Hinz wies darauf hin, dass seit Jahrzehnten durch die Angst von Positiven, für andere eine Quelle der Ansteckung zu werden, weitaus mehr Neuinfektionen verhindert wurden als durch jedes Selbstschutz-Interesse von Nicht-Positiven oder Präventionskampagnen. Wenn diese oft stark übersteigerte Angst nun zumindest etwas auf ein realistischeres Maß zurückgeht, sei das im Interesse der Positiven zu begrüßen. Das Argument, dass die Prävention diese Angst zum Funktionieren braucht, sei vielleicht verständlich, es wäre aber unethisch und kontraproduktiv, diese (endlich) weniger werdende Angst künstlich am Leben halten zu wollen. Hier müsse sich die Prävention was anderes einfallen lassen, um mit den sich verändernden Umständen umzugehen.

Immer wieder war in den Diskussionen die vielfach wahrnehmbare Angst Dritter (z.B. aus Politik und Verwaltung) Thema, „wir (die Positiven) könnten unsere Angst verlieren, andere zu infizieren“. Werde hier versucht eine Angst zu Lasten von Menschen mit HIV aufrecht zu erhalten, um nur nicht an alten Präventionskonzepten rühren zu müssen?
„Ich stelle mich als HIV-Positiver nicht mehr als Drohkulisse zur Verfügung!“, kommentierte dazu Michael Jähme. Überall freue man sich über Fortschritt in der HIV-Forschung – warum ausgerechnet hier nicht?
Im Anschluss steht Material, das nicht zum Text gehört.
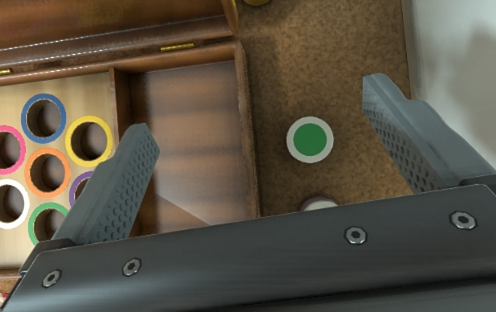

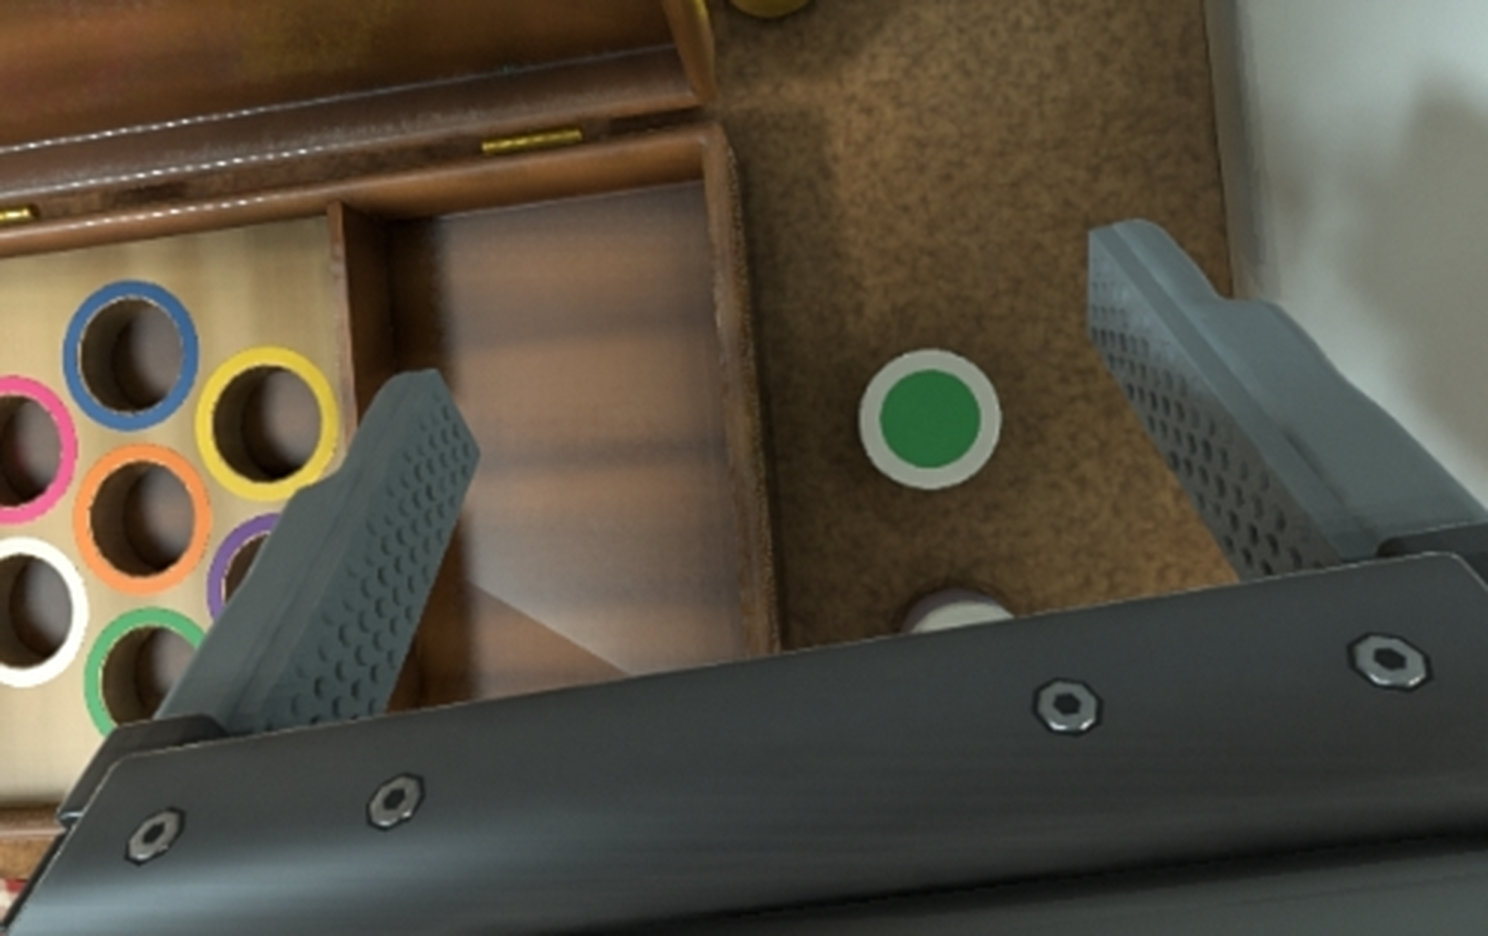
Eine spannende, inhaltlich sehr dichte und facettenreiche Diskussion – dank pointierter wie auch kenntnisreicher Beiträge der Diskutanten und besonders der intensiven Vorbereitung und guten Moderation durch Corinna Gekeler. Vielleicht beteiligen sich beim nächsten Mal auch die anwesenden Vertreter aus Politik und Verwaltung an der Diskussion?

‚Die Debatte um die Bedeutung des EKAF-Statements wird nur weiter gehen, wenn wir uns selbst darum kümmern‘, hatte Michael Jähme zu Beginn der Diskussion betont. Diese Veranstaltung wies einen guten Weg, wie Debatten inhaltsreich weiter geführt werden können – ohne Polemik, aber mit kontroversen Themen und Diskussionen.